Well -- I missed the leap from Wolfdale/Yorkfield to Nehalem-I7.
So I can't make any comparison at all with the generation I missed.
But perhaps I chose to miss it because I was waiting for this improvement -- which some other poster insinuated to be "incremental." It may be. But I have to say -- Sandy Bridge "K" processors are "rich."
And -- see -- I wouldn't say it's just about the cores. Even for the fact that the core includes iGPU. Putting the memory controller on the processor -- that was one of the biggest factors with Nehalem. I'm guessing that the people at Intel probably were dropping in to these forums -- here and at other places -- just to think about "how to do it better."

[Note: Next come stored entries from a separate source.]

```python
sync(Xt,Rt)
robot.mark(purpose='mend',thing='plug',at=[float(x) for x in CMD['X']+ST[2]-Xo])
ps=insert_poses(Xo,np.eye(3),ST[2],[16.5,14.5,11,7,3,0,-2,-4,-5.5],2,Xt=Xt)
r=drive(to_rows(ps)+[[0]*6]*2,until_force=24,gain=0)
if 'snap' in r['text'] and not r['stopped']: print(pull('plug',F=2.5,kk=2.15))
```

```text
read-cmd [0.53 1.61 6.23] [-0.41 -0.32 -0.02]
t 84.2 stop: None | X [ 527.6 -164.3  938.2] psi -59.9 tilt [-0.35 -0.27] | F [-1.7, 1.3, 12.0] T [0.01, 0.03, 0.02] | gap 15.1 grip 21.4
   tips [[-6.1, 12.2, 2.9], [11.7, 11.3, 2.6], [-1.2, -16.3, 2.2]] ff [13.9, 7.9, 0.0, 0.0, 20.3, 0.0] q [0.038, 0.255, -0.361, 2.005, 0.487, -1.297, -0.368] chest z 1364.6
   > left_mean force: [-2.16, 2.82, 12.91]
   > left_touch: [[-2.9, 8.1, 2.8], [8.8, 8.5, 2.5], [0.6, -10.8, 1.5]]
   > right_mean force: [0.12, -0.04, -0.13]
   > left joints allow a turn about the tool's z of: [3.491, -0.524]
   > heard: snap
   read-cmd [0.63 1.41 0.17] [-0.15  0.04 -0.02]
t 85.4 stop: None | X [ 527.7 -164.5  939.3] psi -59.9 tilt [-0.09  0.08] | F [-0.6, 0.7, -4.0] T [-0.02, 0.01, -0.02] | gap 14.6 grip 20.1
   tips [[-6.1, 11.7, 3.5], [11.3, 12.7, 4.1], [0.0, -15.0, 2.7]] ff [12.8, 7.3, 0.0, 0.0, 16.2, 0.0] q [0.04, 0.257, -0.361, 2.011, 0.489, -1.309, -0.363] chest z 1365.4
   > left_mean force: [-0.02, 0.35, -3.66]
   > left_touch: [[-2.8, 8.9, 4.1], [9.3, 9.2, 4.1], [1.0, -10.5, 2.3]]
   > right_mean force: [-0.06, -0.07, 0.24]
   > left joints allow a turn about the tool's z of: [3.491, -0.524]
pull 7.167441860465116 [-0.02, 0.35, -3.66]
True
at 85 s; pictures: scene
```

So we have an entire menu of improvements. There's Sandy Bridge -- even for being meant for "mid-range" "mainstream" consumers (as opposed to "extreme" enthusiasts.) there's the Z68 chipset -- not to dliminish the P67/H67 that preceded it. But all this stuff adds up:
-- Several hundred Mhz in OC'ing headroom, at low voltages
-- This (new to me, anyway) "Turbo-Mode" OC-ing
-- bottlenecks opened wide with things like ISRT
-- the prospect of utilizing iGPU and dGPU together . . . and this LucidLogix-Virtu thing . . .

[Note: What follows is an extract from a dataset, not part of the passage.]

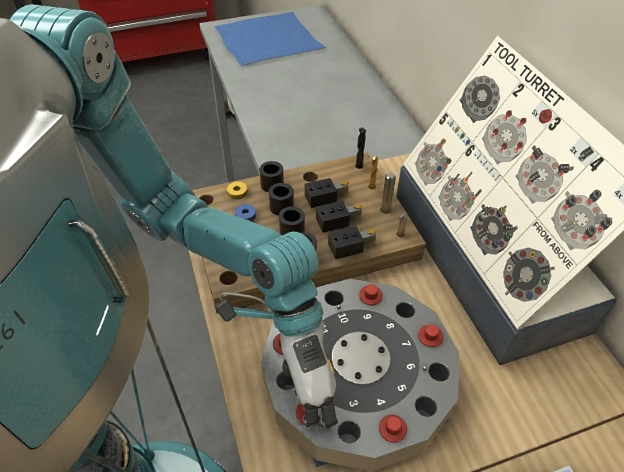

I just resolved my stupid mystery -- if I wasn't as old as I am, I'd try to hide it. I got my 2600K and Z68 system up and running . . . . got the ISRT to work with the OS installed. Kept going into BIOS and wondering if I'd been Rip Van Winkle asleep for 30 years, or why the old BIOS' of LGA 775 seemed like Model T's when compared to the Star-Trek Generations of Z68. And thinking "I can figure this out . . . I can figure this out. . . . "
Finally got all the peripheral voltages set -- for safety. I'd set the "Turbo Ratio" or multiplier -- even just to 40 -- didn't care about bumping up the bCLCK to 103+. Every time I'd save and re-boot, Windows CPU-Z and AI-Suite would tell me "3.4 Ghz." Or "3.5 Ghz with the bCLCK at 103 . . ."
Three days . . . . reading that stupid (as always, with ASUS) manual, looking at forum posts . . .
Then today, I finally opened the ASUS monitor and PRIME-95 simultaneously. Apparently, even the recent-last CPU-Z doesn't tell you what you need to know other than current VCORE. And . . . I get it . . . "Turbo" mode . . . . 4.4 Ghz.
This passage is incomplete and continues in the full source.